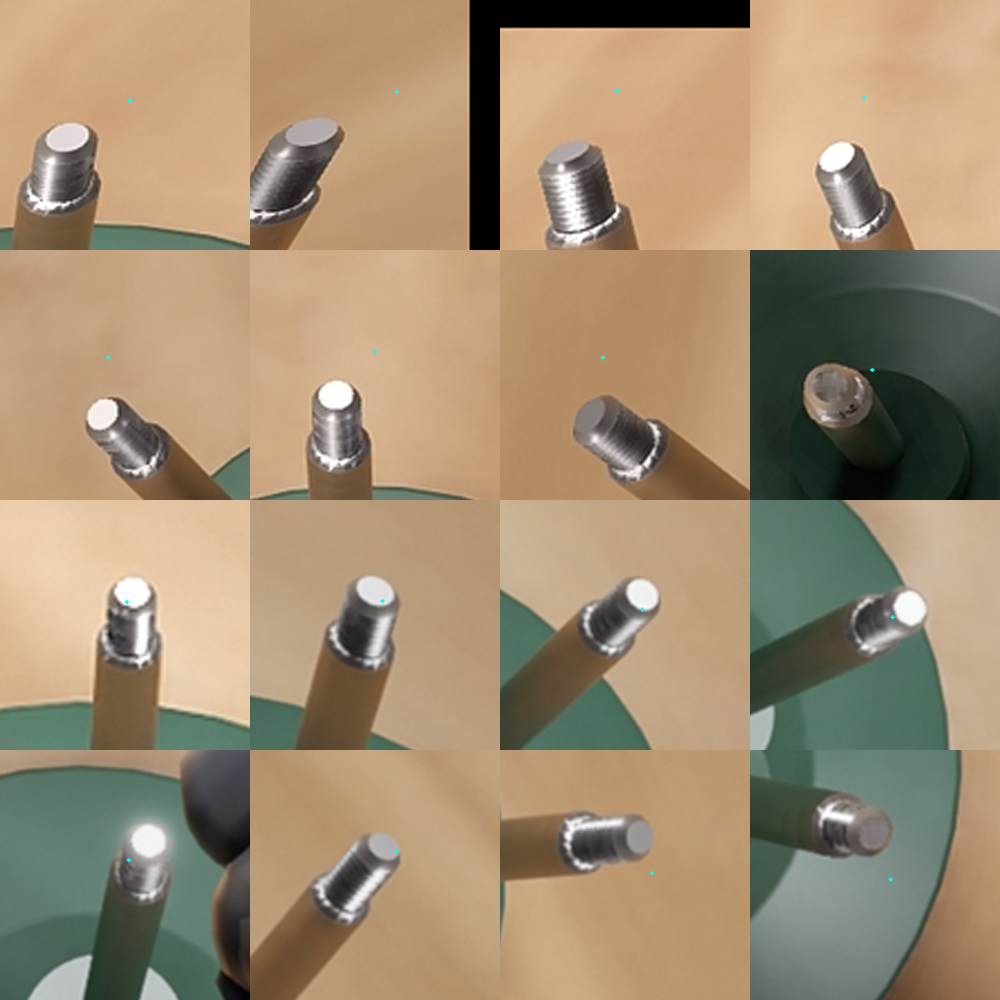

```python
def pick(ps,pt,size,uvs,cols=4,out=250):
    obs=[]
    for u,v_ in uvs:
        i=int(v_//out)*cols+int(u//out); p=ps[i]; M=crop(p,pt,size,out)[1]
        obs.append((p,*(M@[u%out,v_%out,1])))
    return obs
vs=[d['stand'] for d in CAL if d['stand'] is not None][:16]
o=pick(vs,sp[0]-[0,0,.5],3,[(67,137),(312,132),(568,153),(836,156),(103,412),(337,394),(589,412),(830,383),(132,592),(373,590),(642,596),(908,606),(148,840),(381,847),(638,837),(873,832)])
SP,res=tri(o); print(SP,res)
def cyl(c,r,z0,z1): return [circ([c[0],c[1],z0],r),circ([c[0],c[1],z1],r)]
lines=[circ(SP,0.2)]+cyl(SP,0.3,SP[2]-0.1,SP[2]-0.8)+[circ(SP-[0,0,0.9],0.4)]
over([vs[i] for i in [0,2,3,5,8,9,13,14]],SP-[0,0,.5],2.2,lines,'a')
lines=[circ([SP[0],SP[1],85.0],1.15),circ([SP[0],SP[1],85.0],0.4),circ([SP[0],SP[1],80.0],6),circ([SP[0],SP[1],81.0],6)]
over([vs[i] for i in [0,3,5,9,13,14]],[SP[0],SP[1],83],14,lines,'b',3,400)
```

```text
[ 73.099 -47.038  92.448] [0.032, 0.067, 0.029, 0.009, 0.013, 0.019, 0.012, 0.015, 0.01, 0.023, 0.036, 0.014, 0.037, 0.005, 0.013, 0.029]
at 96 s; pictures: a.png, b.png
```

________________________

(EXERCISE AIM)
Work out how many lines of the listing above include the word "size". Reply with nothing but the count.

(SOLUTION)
2